By the way, all this strength requires an ability to support expenses in a bigger proportion than other countries. Besides, it isn’t the American citizens who pay for all these military actions, presence, and structure in all parts of the world. It comes from: the position of the American currency in the international monetary system; and the way this system has worked since the eighties.
All the public and private international agents have to act based on the U.S. dollar to carry out their operations abroad. They also have to pile up positive balances in this currency. Only this way, public authorities can deal with the unstable capital flows so typical of the current international economic system. Otherwise, they couldn’t act to preserve the value of their currency in the exchange markets and, also, to ensure the autonomy of their economic policy. For these reasons, the best economic-political strategy is to pile up foreign exchange reserves in the American dollar to stabilize the national exchange rate and also provide some kinds of capital controls avoiding unstable movements.
Therefore, associated with the diffusion of this economic-political strategy among countries, there is a strong demand for dollar-denominated financial assets. All countries in the world have been trying to obtain growing U.S. dollar reserves, mainly the U. S. government debt securities (bills, notes, and bonds). It looks as if there was limitless demand for this kind of asset in the current system. This fact has been allowing the U.S. governments out of proportional spending capacities and chronic macroeconomic imbalances. By and large, the whole world has made it possible for the United States to wage wars and interventions in all continents of the globe.
Considering these arguments are corrected, one may ask, what are the foundations of the dollar position as the monetary standard? During the Second World War, the United States was able to impose its currency by different means. First of all, there was the lend-lease policy: a program under which the United States supplied food, oil, and armies to the allies. All countries ended the conflict dollar indebted, even the defeated, mainly Germany and Japan, whose war repair debts were defined in American dollar, by the Treaties of Yalta and Potsdam.
Second, the United States was the “center of gravity of world oil production” until the end of the war, and since 1945 it has set control of the new center, Saudi Arabia, ensuring the pricing of oil in U.S. dollar. From that time, every country that needed to import oil had to pay in dollars.
Third, in the post-war, all the new multilateral institutions, such as the United Nations, the International Monetary Fund, the International Bank for Reconstruction and Development, had the U.S. currency as the reference in their original agreements.
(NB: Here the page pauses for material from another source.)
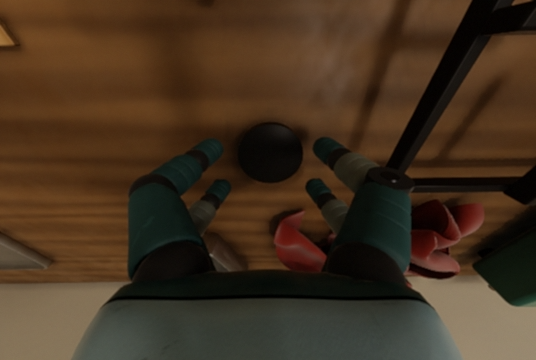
Finally, the strategy of rebuilding Japan and Western Europe, known as the Marshall Plan and associated with the Truman Doctrine, reinforced the position of the U.S. dollar as the international monetary standard. Hence, the U.S. dollar was the mean to access financial support and other ways of assistance. Since then, the oil pricing and the monetary reference in the multilateral institutions have become two central pillars of the U.S. diplomacy in defense of the dollar as the international standard.
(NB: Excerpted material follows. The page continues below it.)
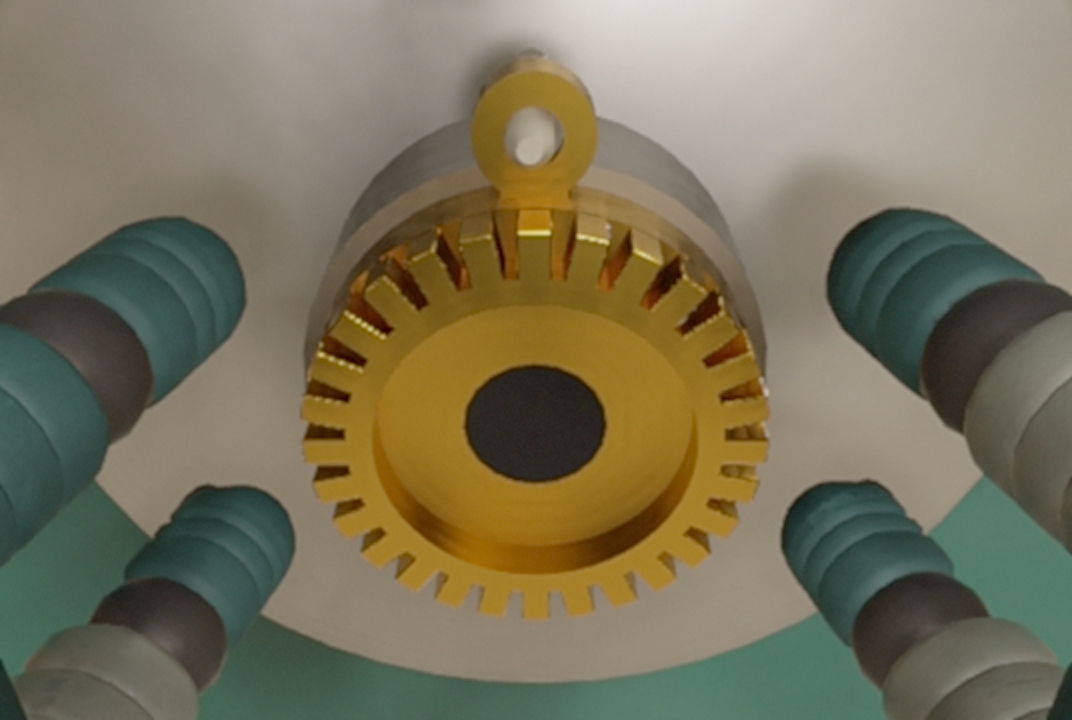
It has never been a market choice nor the result of extensive negotiations among different States. It has always been the output of disputes among great powers by advantages related to the monetary standard. First, the international currency allows the expansion of the spending capacity of the issuer state, due to the demand increasing for assets denominated in it. Besides, it creates advantages to the internationalization of their banks, which can operate with the international monetary standard easier than any other. Finally, the currency becomes a foreign policy tool since the State, whose money is the international standard, can provide liquidity to allies and squeeze rivals.
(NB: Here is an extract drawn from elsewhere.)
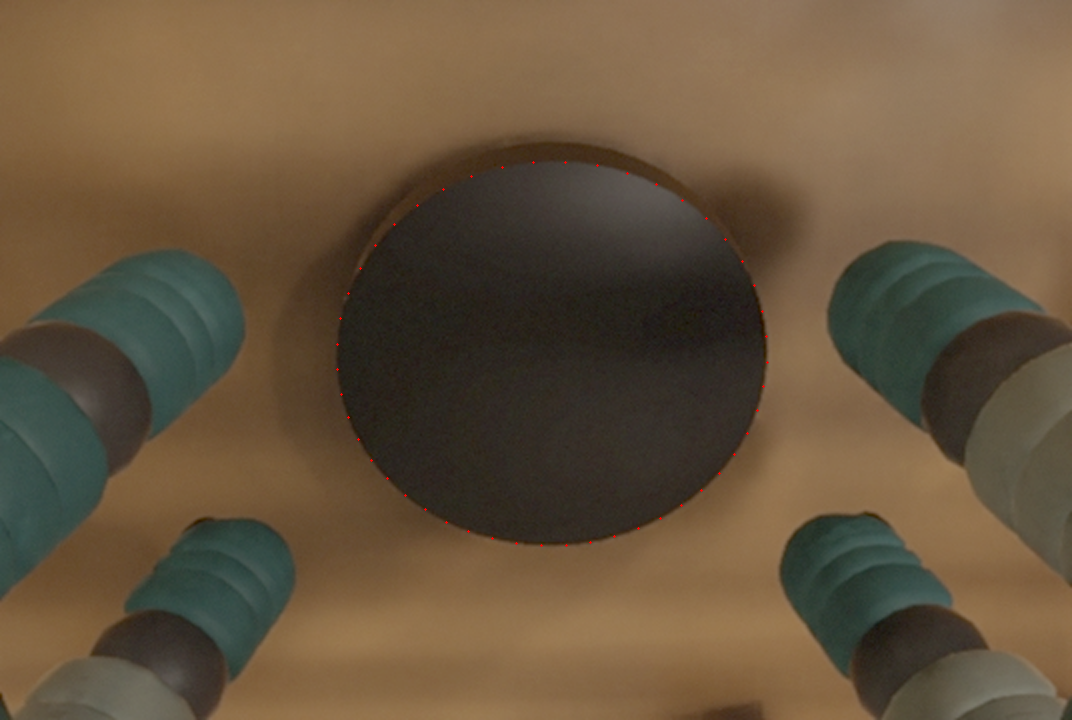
In this context, two recent initiatives hit straight in the most important bases of the U.S. currency in the world. The first one has been the new multilateral financial institutions capable of competing with the IMF and the World Bank for stabilization loans and international financing. The BRICS Contingent Reserve Arrangement and the New Development Bank of the BRICS, if consolidated, they would empty the Bretton Woods institutions’ power of framing. In the event of success and global projection, the BRICS institutions would gain the potential to put pressure on the current international monetary hierarchy by the diffusion of a currency other than the U.S. dollar.
The second initiative of real de-dollarization is the disputes over the currency of quotation (pricing) of oil traded internationally. In 2018, China launched the first renminbi (petroyuan) oil futures contracts traded on the Shanghai futures market, competing with the New York and London markets, where one negotiates such contracts in dollars. Therefore, there is already an organized global oil market outside the U.S. dollar. Russia, for its part, has increased bilateral agreements for non-dollar trading, including its oil. It has also divested a significant share of its dollar reserves and announcing the issuance of sovereign debt securities in Chinese currency. The Venezuelan government has stated a similar intention to reduce its dollar operations in its international transactions. The point here is the fact that Venezuela has become the world’s most important oil reserve, even surpassing Saudi Arabia. Other countries, such as Iran, have also implemented similar policies.
In an interview in 2019, Luiz Inácio Lula da Silva, former president of Brazil (2003-10), disclosed the problem to the journalist Pepe Escobar.
“At the BRICS meeting in Fortaleza , I talked with my companion of party Dilma [then president of Brazil, 2011-16] that Brazil should make a pact more or less the same as what Russia had done with China. A great pact. The BRICS was not created as a defense instrument but as an attack one. It was to coin its currency in order not to depend on the dollar in commercial relations. And the U.S. was very afraid of it. Obama once called me asking if we were looking to create a new currency, and I said no, I’m just trying to get rid of the dollar. I don’t want to be dependent.” (TV 247, Aug 22, 2019).2
Two years later, Dilma Rousseff had the mandate interrupted, and after other two years, Lula da Silva, the most popular politician in the country, was arrested. It is no for small reason that Brazilian foreign policy has changed since 2016, returning to a tradition of automatic alignment with Washington, a direction not favorable neither to the USAN nor BRICS.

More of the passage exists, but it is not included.